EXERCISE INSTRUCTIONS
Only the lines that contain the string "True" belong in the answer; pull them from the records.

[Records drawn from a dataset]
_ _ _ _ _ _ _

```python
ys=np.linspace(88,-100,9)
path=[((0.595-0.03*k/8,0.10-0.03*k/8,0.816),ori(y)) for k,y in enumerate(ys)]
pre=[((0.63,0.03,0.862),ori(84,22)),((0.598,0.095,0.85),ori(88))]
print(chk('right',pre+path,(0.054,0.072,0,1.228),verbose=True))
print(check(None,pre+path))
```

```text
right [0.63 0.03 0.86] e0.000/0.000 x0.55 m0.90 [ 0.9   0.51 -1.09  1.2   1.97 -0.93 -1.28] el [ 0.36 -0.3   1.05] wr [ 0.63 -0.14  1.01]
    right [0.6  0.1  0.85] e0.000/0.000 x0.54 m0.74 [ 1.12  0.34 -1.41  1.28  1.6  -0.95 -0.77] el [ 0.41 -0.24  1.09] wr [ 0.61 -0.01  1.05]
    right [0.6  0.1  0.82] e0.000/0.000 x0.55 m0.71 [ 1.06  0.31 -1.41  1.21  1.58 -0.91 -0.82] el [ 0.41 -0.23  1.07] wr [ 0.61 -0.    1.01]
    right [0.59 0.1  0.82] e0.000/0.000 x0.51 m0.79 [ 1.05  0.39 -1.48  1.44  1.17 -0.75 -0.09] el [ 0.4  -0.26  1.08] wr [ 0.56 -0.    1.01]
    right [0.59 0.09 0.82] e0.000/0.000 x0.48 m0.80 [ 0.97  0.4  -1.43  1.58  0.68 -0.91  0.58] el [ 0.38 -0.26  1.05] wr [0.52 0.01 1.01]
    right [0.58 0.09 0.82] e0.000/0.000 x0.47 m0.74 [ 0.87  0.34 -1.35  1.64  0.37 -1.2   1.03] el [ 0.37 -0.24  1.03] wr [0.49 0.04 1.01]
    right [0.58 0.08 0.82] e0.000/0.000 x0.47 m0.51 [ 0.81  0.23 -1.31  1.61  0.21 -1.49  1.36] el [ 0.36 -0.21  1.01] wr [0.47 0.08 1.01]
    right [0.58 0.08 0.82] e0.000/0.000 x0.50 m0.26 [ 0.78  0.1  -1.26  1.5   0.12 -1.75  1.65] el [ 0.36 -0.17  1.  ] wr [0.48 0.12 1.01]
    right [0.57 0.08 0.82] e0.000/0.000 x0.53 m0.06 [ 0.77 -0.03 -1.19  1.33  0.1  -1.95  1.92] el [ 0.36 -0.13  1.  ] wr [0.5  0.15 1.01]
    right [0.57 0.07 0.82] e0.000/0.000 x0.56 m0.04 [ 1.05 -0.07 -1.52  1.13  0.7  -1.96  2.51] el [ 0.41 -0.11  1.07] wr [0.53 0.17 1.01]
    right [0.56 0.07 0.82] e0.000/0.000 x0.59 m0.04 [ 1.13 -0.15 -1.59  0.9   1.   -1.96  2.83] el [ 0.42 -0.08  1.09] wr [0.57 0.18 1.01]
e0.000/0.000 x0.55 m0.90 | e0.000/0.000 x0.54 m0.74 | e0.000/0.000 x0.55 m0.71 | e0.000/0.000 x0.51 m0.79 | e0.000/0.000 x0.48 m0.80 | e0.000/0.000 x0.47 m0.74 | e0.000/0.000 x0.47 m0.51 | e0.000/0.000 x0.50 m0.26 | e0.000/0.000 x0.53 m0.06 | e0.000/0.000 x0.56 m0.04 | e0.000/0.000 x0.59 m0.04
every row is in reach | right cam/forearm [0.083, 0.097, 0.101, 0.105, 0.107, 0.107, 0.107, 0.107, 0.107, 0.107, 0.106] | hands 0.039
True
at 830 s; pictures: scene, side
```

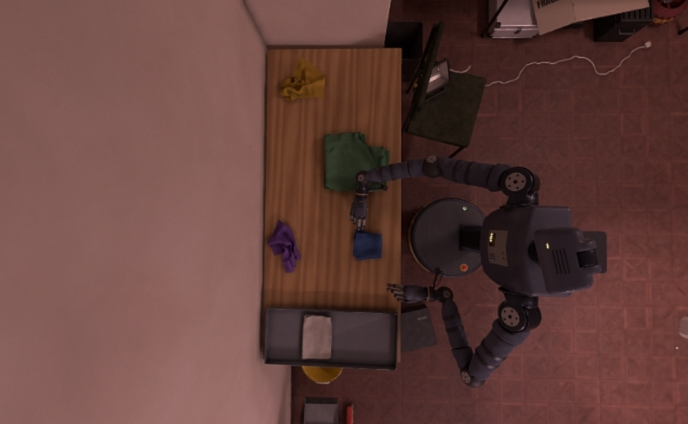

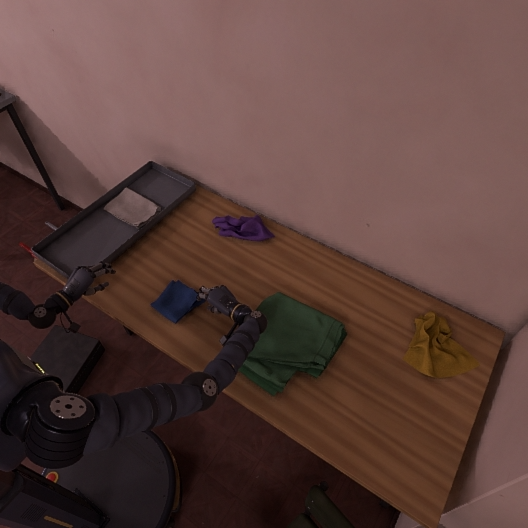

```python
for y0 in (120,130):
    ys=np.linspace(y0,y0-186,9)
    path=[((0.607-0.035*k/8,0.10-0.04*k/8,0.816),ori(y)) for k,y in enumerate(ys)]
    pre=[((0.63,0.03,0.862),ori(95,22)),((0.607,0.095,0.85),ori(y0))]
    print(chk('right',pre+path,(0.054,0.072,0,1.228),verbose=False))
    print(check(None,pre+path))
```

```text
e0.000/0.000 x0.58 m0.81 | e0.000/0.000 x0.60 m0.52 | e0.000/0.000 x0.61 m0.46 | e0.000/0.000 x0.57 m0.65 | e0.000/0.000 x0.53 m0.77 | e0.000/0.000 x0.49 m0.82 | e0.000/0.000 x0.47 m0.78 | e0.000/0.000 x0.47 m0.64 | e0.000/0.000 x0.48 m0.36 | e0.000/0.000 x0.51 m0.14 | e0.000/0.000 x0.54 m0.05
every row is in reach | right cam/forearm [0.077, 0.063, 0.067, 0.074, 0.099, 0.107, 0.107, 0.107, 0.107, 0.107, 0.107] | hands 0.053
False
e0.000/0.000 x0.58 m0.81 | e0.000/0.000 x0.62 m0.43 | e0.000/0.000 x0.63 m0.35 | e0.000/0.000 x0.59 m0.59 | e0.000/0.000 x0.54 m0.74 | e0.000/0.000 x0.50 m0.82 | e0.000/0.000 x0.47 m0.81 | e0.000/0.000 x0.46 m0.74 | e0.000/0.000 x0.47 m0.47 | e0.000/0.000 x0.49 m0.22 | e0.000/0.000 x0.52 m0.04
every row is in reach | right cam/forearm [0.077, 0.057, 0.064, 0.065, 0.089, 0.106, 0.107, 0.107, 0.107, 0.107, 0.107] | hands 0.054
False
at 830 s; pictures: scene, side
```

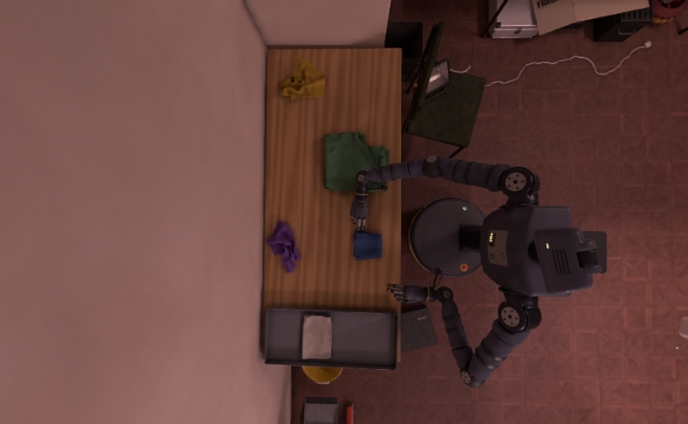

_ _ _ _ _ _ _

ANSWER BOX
print(chk('right',pre+path,(0.054,0.072,0,1.228),verbose=True))
True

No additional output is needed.